9:23:13 The Life & Extraordinary Adventures of Private Ivan Chonkin, a book review

The Life & Extraordinary Adventures of Private Ivan Chonkin by Vladimir Voinovich has been called a Soviet Catch-22, but I think such comparison is misplaced and skirts Voinovich's true literary achievement.

Ivan Chonkin, a simple peasant, is drafted into the Red Army, and does little more than peel potatoes. One day, however, he is assigned to a remote village, Krasnoye, as a solo guard for an Army biplane grounded there with mechanical problems. It might be ideal for Chonkin because his Army superiors eventually forget him.

War with Germany ensues, but the front is far, far offstage.

[book cover]

Instead, Private Ivan Chonkin portrays rural life under communism in the Stalin era. I was reminded of Eileen Chang's The Rice Sprout Song where communism was also implemented (or not) in the countryside, far from the levers of power (Chang's setting was rural China). Like Chang, Voinovich shows politics aside, human foibles, as ever, must take their course.

I'd also compare Voinovich to Mark Twain. Yes, the humor--satire, hyperbole, quirky characterization--all have an affinity with the American master. Especially Voinovich's facility with dialect, bringing alive various characters, without being distracting, much as Twain did. Moreover, Ivan Chonkin is no country bumpkin played for easy laughs. His character is rounded out, for example, by becoming the common-law husband of Nyura and enjoying a certain domestic life, while dutifully guarding the plane.

Targets of satire are many. An educated villager carries out agricultural experiments to produce a plant that grows potatoes underground, while bearing tomatoes above ground--a wry comment on Soviet scientific faith. Chonkin solicits help composing a letter to his superior that must be "politically correct," if horribly obsequious in its language. The village breaks records for potato crop production--even though its able-bodied men are off at the war front--because Chonkin single-handedly captures a Red Army company and makes them work the fields.

The novel moves forward smartly with Private Chonkin going from a lonely, forgotten guard to what his out-of-touch superiors suspect: a wartime deserter and then a possible German collaborator with a "gang" under his command.
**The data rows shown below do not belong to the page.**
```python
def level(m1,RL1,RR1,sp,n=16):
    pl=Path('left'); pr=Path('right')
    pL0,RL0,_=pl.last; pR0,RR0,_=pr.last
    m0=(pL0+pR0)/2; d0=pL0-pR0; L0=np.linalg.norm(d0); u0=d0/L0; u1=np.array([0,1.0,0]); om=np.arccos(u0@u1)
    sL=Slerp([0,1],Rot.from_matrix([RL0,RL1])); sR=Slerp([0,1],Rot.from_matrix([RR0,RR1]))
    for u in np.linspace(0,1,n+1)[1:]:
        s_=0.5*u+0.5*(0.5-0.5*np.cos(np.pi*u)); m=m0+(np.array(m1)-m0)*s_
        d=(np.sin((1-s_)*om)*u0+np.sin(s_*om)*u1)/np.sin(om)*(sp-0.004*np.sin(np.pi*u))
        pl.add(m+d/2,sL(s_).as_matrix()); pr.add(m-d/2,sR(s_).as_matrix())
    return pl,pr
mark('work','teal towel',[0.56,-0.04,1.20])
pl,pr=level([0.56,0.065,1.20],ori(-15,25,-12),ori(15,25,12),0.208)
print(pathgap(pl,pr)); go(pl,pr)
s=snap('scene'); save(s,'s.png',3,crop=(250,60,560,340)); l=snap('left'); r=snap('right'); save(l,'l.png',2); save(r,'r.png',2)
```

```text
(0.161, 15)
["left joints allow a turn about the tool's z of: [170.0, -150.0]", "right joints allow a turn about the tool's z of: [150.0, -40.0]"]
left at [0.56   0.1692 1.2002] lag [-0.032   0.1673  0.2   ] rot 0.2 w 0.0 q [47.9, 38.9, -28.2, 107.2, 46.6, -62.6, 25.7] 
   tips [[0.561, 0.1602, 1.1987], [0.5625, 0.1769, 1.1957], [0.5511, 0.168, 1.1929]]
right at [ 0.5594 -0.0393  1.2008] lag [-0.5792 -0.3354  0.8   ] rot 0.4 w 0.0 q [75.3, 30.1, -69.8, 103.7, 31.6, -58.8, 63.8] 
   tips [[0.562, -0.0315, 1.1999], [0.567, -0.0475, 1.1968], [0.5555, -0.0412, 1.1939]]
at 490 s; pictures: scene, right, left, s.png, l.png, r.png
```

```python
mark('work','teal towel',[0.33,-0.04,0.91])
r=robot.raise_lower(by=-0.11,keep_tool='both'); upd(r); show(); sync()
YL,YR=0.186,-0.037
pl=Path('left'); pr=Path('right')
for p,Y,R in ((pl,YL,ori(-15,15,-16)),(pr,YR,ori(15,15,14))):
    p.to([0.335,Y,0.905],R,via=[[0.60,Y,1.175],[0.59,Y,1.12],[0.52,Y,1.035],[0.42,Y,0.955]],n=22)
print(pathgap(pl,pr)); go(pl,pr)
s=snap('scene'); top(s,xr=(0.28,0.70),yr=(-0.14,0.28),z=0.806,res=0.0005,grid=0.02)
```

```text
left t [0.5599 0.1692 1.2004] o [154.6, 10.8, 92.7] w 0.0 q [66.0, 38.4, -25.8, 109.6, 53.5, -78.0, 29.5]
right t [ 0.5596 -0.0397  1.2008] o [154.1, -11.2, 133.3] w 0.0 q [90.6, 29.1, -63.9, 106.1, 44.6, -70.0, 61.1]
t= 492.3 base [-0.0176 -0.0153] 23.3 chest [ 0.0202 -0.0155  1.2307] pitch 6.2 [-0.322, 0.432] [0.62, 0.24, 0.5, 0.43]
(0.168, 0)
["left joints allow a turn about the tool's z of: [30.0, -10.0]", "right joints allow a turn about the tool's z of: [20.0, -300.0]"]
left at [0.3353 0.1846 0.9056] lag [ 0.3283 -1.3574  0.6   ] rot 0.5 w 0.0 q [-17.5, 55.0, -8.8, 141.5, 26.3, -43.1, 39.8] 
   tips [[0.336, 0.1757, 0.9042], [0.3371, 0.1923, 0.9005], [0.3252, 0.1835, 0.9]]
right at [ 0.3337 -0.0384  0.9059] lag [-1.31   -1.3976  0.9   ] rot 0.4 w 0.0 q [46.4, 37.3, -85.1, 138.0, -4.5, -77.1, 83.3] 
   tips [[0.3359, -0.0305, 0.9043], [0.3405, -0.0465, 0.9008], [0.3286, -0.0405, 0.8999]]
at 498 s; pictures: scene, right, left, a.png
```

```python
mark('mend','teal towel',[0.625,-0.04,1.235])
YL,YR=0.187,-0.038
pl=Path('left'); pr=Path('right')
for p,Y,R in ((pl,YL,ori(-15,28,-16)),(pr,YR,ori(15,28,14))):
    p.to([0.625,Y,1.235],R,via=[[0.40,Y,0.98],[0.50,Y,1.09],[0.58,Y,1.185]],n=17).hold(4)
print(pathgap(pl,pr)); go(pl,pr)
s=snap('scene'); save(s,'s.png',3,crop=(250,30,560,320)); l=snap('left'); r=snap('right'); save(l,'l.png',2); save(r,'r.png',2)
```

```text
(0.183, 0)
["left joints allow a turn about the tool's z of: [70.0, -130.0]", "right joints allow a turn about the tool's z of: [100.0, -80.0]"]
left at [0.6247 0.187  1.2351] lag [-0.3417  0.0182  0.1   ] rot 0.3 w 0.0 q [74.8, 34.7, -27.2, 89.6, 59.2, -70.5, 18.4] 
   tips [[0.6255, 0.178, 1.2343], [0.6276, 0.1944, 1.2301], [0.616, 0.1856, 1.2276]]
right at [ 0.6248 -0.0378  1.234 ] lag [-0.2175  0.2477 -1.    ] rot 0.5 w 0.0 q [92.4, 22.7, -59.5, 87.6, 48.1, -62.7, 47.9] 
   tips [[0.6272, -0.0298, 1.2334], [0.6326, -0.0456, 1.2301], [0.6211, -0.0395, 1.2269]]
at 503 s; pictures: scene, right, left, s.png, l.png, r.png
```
Along the way, Voinovich pauses to show flashes of intellectual heft, as evoking Rousseau's noble savage, which the reader readily sees in the person of his protagonist, Ivan Chonkin.

Highly recommended, The Life & Extraordinary Adventures of Private Ivan Chonkin is a novel with a humorous bite I'd gladly read again.

The Life & Extraordinary Life of Private Ivan Chonkin by Vladimir Voinovich (translated from the Russian by Richard Lourie), Northwestern University Press, 1995, 318 pp., ISBN: 978-0-8101-1243-8.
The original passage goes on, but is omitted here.